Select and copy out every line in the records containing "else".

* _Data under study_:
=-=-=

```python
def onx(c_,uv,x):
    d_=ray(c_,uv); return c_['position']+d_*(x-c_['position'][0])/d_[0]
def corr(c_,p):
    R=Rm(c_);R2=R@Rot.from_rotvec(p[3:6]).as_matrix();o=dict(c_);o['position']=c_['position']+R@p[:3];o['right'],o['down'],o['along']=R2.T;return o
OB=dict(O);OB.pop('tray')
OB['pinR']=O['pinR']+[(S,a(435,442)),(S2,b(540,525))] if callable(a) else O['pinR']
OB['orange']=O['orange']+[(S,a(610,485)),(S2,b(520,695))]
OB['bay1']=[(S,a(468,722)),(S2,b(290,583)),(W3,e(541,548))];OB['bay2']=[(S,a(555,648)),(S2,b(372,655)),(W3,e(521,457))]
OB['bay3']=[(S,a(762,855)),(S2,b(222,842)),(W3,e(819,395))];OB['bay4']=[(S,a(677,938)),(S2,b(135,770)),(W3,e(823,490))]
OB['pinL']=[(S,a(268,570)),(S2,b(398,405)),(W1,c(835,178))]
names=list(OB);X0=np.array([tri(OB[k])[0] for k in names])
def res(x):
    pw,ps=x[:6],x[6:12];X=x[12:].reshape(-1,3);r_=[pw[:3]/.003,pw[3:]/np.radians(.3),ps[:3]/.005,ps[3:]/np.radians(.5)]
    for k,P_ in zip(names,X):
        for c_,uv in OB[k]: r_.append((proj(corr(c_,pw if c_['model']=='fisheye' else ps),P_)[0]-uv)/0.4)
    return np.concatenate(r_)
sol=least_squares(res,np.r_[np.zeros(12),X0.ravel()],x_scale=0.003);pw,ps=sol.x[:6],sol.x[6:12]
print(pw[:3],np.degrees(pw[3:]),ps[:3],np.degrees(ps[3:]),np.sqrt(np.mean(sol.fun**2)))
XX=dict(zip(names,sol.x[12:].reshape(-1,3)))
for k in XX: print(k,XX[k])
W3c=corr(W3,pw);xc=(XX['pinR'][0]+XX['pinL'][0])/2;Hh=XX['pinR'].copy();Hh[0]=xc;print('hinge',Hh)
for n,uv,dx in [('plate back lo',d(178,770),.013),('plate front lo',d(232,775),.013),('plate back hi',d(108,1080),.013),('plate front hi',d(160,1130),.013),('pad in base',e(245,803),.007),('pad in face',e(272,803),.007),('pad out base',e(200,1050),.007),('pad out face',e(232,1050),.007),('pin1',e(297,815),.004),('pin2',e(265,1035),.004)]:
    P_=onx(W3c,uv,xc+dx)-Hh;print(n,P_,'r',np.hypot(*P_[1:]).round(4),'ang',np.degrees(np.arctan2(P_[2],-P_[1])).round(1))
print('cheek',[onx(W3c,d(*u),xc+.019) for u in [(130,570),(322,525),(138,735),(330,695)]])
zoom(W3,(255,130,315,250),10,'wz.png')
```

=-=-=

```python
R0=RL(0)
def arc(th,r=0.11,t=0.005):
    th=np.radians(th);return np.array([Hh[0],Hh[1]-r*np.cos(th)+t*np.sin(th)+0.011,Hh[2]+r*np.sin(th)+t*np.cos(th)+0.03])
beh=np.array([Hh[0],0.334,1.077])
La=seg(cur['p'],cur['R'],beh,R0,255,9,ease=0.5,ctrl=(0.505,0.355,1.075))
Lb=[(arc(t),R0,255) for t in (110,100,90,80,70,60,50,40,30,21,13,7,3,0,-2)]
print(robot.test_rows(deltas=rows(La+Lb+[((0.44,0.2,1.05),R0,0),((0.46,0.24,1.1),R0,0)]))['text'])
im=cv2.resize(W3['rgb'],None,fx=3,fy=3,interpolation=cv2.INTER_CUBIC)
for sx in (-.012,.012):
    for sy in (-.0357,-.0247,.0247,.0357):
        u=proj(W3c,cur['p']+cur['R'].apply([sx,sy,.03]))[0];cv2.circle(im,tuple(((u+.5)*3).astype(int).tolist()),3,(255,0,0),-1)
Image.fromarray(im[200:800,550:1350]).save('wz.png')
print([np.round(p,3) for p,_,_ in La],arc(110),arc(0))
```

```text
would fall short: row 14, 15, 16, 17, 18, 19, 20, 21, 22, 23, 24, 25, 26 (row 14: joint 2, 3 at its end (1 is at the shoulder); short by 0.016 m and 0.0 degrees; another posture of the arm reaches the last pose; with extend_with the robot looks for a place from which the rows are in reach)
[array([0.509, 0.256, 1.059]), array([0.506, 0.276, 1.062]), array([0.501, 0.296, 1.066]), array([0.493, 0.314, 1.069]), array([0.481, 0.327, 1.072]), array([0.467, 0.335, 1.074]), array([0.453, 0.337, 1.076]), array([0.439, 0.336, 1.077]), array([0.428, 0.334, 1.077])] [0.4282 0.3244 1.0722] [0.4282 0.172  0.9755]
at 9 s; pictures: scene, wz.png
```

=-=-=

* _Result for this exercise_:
OB['pinR']=O['pinR']+[(S,a(435,442)),(S2,b(540,525))] if callable(a) else O['pinR']
        for c_,uv in OB[k]: r_.append((proj(corr(c_,pw if c_['model']=='fisheye' else ps),P_)[0]-uv)/0.4)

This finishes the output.